No se trata de amor, se trata de control.
Detrás de Ostra, el sol se está poniendo. Detrás de él hay cardos rusos y retama escocesa y kudzu. Detrás de él, el mundo está hecho un desastre.
Y Mona, con las ruinas de la civilización occidental trenzadas en el pelo, los trozos del atrapasueños y del I Ching, se mira las uñas negras sobre el regazo y dice:
– Ostra, lo que has hecho está mal.
Ostra mete la mano en el coche, sobre el asiento trasero y en dirección a ella, su mano roja y coagulada, y dice:
– Zarzamora, a pesar de todas tus buenas intenciones herbales, este viaje no va a funcionar. -Y dice-: Ven conmigo.

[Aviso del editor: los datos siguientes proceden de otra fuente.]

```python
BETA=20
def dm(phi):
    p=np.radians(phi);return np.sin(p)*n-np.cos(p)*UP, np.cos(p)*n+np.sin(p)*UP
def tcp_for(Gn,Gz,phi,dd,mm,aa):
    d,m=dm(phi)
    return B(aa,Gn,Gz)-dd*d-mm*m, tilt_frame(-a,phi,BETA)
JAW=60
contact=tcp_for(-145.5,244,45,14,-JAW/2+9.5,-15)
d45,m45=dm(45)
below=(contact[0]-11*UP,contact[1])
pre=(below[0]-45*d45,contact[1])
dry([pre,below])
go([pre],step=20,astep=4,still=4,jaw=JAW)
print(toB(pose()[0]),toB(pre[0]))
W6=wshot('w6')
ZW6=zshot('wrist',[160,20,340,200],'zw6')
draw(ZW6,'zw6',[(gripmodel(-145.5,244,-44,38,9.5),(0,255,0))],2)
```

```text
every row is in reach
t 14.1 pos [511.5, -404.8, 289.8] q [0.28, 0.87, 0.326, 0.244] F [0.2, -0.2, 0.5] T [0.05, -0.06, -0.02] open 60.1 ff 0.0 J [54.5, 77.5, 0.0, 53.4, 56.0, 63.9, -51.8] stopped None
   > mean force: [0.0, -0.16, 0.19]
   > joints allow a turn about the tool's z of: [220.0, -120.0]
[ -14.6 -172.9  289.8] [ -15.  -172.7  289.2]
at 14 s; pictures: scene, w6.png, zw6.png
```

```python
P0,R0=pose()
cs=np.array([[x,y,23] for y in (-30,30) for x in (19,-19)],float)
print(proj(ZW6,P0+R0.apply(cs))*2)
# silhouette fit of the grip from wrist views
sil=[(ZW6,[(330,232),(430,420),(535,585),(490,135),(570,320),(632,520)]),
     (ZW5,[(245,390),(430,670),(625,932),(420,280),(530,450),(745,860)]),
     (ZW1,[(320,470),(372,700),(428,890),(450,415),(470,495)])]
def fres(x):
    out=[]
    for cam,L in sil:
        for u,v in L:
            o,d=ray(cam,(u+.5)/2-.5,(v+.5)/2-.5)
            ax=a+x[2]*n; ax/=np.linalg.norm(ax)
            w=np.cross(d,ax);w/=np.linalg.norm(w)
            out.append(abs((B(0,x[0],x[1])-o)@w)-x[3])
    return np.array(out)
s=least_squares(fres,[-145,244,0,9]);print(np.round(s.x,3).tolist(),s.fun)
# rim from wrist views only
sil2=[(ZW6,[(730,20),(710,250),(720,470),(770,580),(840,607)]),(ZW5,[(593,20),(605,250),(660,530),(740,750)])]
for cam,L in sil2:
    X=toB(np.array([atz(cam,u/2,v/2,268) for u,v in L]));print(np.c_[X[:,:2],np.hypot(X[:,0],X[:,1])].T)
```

Mona aprieta los dientes, gira la cara bruscamente para mirarlo y dice:
– Tiraste mi libro de oficios indios -dice ella-. Ese libro era muy importante para mí.
Hay gente que todavía piensa que el conocimiento es poder.
– Zarzamora, cariño -dice Ostra, y le acaricia el pelo, y el pelo se le pega a la mano ensangrentada. Le pasa un manojo de pelo por detrás de la oreja y dice-: Ese libro estaba hecho un lío.
– Muy bien -dice Mona, y se aleja y se cruza de brazos.
Y Ostra dice:
– Muy bien. -Y cierra la portezuela del coche. Su mano deja una huella ensangrentada en la ventanilla.
Con las manos rojas levantadas a los costados, Ostra se aleja del coche. Niega con la cabeza y dice:
– Olvidadme. Soy solamente otro de los cocodrilos de Dios que podéis tirar por el retrete.
Helen pone el coche en marcha. Toca un botón y la portezuela de Ostra se cierra con cerrojo.
Y desde fuera del coche cerrado con cerrojo, amortiguado y borroso, Ostra grita:
– Podéis tirarme por el retrete, pero seguiré comiendo mierda. -Y grita-: Y seguiré creciendo.
Helen pone el intermitente y entra en el carril del tráfico.
– Podéis olvidarme -grita Ostra. Grita con su cara roja de diablo, con sus dientes grandes y blancos-: Pero eso no quiere decir que deje de existir.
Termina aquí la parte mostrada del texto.